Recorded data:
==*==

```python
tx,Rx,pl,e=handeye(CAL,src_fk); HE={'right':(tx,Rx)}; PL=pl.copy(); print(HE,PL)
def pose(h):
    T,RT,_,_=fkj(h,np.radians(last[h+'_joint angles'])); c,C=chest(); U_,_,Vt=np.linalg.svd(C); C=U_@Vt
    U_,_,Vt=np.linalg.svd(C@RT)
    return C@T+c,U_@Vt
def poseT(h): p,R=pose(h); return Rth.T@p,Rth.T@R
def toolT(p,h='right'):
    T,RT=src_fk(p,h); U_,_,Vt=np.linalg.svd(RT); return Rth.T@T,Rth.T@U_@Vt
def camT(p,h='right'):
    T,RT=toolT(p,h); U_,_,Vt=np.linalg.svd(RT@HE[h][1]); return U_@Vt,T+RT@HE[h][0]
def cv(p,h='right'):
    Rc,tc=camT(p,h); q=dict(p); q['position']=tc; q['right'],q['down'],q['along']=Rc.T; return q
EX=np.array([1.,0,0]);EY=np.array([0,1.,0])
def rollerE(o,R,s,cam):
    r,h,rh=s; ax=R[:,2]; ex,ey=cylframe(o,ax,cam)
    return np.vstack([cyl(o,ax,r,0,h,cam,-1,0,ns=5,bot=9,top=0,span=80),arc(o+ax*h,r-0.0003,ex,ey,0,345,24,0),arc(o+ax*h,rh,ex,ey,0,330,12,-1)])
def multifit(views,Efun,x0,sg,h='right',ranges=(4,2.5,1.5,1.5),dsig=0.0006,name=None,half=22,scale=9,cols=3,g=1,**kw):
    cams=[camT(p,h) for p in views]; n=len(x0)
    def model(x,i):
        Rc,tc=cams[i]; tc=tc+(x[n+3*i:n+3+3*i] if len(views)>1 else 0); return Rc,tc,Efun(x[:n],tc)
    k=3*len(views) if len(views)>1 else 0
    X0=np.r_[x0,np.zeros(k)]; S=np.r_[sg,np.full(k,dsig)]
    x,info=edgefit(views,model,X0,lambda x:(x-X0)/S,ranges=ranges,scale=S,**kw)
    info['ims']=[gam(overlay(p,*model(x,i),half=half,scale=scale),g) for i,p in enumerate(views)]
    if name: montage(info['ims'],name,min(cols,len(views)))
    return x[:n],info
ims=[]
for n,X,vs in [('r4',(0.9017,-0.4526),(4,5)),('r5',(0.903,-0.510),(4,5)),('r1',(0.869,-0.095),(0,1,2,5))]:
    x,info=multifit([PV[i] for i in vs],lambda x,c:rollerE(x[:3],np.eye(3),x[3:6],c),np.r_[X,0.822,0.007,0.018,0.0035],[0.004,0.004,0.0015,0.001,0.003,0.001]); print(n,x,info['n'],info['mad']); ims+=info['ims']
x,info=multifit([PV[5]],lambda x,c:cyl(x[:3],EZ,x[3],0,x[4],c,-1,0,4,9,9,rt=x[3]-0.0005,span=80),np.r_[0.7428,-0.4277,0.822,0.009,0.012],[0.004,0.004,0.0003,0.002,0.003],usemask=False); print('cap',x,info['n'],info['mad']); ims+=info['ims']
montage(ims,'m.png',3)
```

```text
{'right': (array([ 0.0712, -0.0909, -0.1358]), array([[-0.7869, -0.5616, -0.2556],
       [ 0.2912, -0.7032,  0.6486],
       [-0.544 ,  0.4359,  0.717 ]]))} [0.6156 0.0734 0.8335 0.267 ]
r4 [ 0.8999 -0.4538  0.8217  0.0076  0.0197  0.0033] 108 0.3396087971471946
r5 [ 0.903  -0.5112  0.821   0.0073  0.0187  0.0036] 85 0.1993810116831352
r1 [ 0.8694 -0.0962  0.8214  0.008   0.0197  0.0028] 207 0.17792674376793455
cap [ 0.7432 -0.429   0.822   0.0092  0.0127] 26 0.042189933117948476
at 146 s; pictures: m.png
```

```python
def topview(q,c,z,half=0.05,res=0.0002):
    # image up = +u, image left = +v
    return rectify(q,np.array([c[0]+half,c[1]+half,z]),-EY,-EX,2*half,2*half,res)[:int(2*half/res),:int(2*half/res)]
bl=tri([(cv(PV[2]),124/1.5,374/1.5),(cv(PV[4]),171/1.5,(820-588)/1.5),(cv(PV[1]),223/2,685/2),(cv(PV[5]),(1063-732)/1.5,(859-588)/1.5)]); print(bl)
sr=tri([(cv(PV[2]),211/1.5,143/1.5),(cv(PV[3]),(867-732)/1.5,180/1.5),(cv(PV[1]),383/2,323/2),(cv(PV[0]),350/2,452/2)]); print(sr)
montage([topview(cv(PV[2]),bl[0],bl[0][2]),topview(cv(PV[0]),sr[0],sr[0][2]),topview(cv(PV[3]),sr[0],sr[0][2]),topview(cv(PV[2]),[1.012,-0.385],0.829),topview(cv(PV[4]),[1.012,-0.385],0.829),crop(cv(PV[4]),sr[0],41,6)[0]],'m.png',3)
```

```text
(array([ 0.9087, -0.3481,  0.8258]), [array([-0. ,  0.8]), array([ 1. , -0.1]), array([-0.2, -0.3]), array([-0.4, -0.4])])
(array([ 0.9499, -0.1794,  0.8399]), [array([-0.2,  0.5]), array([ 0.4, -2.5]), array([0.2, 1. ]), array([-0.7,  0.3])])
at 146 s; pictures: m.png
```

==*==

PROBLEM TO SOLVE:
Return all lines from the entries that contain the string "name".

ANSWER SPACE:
def multifit(views,Efun,x0,sg,h='right',ranges=(4,2.5,1.5,1.5),dsig=0.0006,name=None,half=22,scale=9,cols=3,g=1,**kw):
    if name: montage(info['ims'],name,min(cols,len(views)))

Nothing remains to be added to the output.